Period of Confinement: The maximum period for which one may be detained is 12 months. But the term can be extended if the government finds fresh evidence.
No Basic Rights to People Detained under the NSA, including:
- The right to be informed of the reason for the arrest (Section 50 of the Criminal Procedure Code -Cr.PC).
- Under the NSA, a person could be kept in the dark about the reasons for his arrest for up to five days, and in exceptional circumstances upto ten days.
- Even when providing the grounds for arrest, the government can withhold information which it considers to be against public interest to disclose.
- Sections 56 and 76 of the Cr. PC also provides that a person has to be produced before a court within 24 hours of arrest.
- Article 22(1) of the Constitution says an arrested person cannot be denied the right to consult, and to be defended by, a legal practitioner of his choice.
- Under the NSA, the arrested person is not entitled to the aid of any legal practitioner in any matter connected with the proceedings before an advisory board, which is constituted by the government for dealing with NSA cases.
Preventive Detention
- Preventive Detention involves the detainment (containment) of a person in order to keep him/her from committing future crimes and/or from escaping future prosecution.

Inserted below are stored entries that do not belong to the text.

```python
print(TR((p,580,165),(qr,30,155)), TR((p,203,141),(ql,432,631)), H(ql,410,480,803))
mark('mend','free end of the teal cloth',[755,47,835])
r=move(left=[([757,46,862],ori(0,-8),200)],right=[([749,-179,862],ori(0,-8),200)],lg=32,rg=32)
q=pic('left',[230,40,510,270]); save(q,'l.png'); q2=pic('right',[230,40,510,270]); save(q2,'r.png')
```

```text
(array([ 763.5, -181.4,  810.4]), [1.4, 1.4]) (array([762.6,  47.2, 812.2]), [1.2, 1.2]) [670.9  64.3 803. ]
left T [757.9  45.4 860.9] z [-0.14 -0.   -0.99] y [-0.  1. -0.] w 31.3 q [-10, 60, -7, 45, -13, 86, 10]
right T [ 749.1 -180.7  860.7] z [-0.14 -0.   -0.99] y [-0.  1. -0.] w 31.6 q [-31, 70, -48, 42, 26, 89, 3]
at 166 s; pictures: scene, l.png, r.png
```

- Article 22 (3) (b) of the Constitution allows for preventive detention and restriction on personal liberty for reasons of state security and public order.

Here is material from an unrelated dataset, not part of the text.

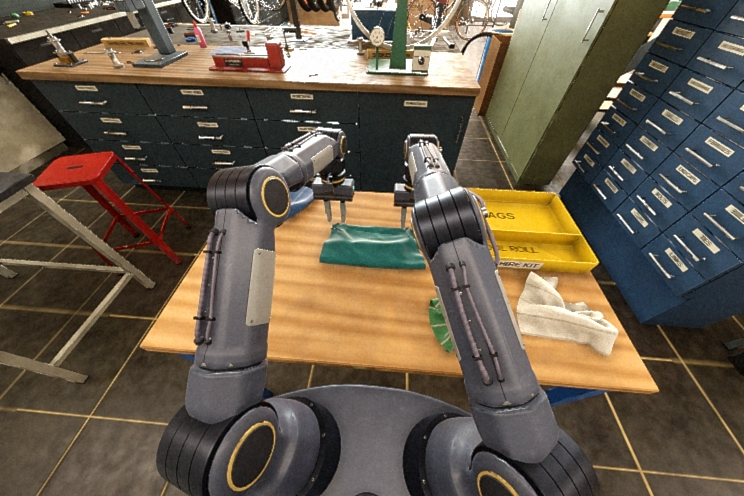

- Further, Article 22(4) states that no law providing for preventive detention shall authorise the detention of a person for a longer period than three months unless:
- An Advisory Board reports sufficient cause for extended detention.
- The 44th Amendment Act of 1978 has reduced the period of detention without obtaining the opinion of an advisory board from three to two months. However, this provision has not yet been brought into force, hence, the original period of three months still continues.
- Such a person is detained in accordance with the provisions of any law made by the Parliament.